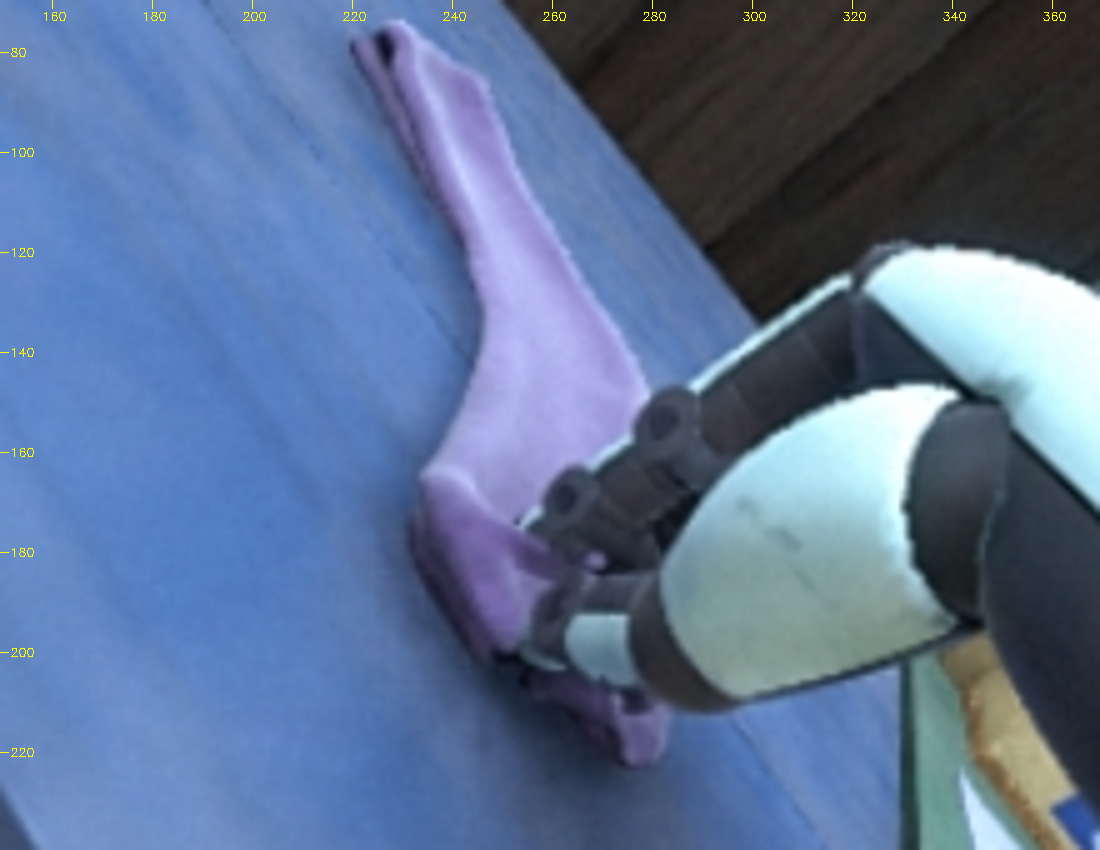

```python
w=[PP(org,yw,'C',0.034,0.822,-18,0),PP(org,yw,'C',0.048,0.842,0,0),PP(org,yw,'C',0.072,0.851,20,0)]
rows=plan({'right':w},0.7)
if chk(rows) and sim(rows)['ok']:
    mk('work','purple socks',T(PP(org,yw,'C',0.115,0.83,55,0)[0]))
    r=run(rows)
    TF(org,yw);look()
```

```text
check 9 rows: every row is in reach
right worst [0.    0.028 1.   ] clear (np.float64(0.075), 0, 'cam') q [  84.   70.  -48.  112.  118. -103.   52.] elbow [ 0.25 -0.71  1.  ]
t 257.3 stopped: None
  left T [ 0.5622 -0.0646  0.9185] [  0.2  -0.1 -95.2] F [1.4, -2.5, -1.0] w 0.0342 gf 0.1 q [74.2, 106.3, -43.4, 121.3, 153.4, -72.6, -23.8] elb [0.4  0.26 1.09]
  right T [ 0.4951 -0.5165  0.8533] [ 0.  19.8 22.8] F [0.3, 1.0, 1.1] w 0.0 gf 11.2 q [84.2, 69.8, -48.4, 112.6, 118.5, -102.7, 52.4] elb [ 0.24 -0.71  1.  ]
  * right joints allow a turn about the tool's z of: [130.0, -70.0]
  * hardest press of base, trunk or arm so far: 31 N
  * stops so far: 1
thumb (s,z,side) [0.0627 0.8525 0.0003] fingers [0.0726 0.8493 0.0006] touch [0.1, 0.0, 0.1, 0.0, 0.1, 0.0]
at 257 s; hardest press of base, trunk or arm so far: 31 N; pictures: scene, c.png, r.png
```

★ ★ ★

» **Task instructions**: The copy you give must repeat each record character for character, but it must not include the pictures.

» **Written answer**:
```python
w=[PP(org,yw,'C',0.034,0.822,-18,0),PP(org,yw,'C',0.048,0.842,0,0),PP(org,yw,'C',0.072,0.851,20,0)]
rows=plan({'right':w},0.7)
if chk(rows) and sim(rows)['ok']:
    mk('work','purple socks',T(PP(org,yw,'C',0.115,0.83,55,0)[0]))
    r=run(rows)
    TF(org,yw);look()
```

```text
check 9 rows: every row is in reach
right worst [0.    0.028 1.   ] clear (np.float64(0.075), 0, 'cam') q [  84.   70.  -48.  112.  118. -103.   52.] elbow [ 0.25 -0.71  1.  ]
t 257.3 stopped: None
  left T [ 0.5622 -0.0646  0.9185] [  0.2  -0.1 -95.2] F [1.4, -2.5, -1.0] w 0.0342 gf 0.1 q [74.2, 106.3, -43.4, 121.3, 153.4, -72.6, -23.8] elb [0.4  0.26 1.09]
  right T [ 0.4951 -0.5165  0.8533] [ 0.  19.8 22.8] F [0.3, 1.0, 1.1] w 0.0 gf 11.2 q [84.2, 69.8, -48.4, 112.6, 118.5, -102.7, 52.4] elb [ 0.24 -0.71  1.  ]
  * right joints allow a turn about the tool's z of: [130.0, -70.0]
  * hardest press of base, trunk or arm so far: 31 N
  * stops so far: 1
thumb (s,z,side) [0.0627 0.8525 0.0003] fingers [0.0726 0.8493 0.0006] touch [0.1, 0.0, 0.1, 0.0, 0.1, 0.0]
at 257 s; hardest press of base, trunk or arm so far: 31 N; pictures: scene, c.png, r.png
```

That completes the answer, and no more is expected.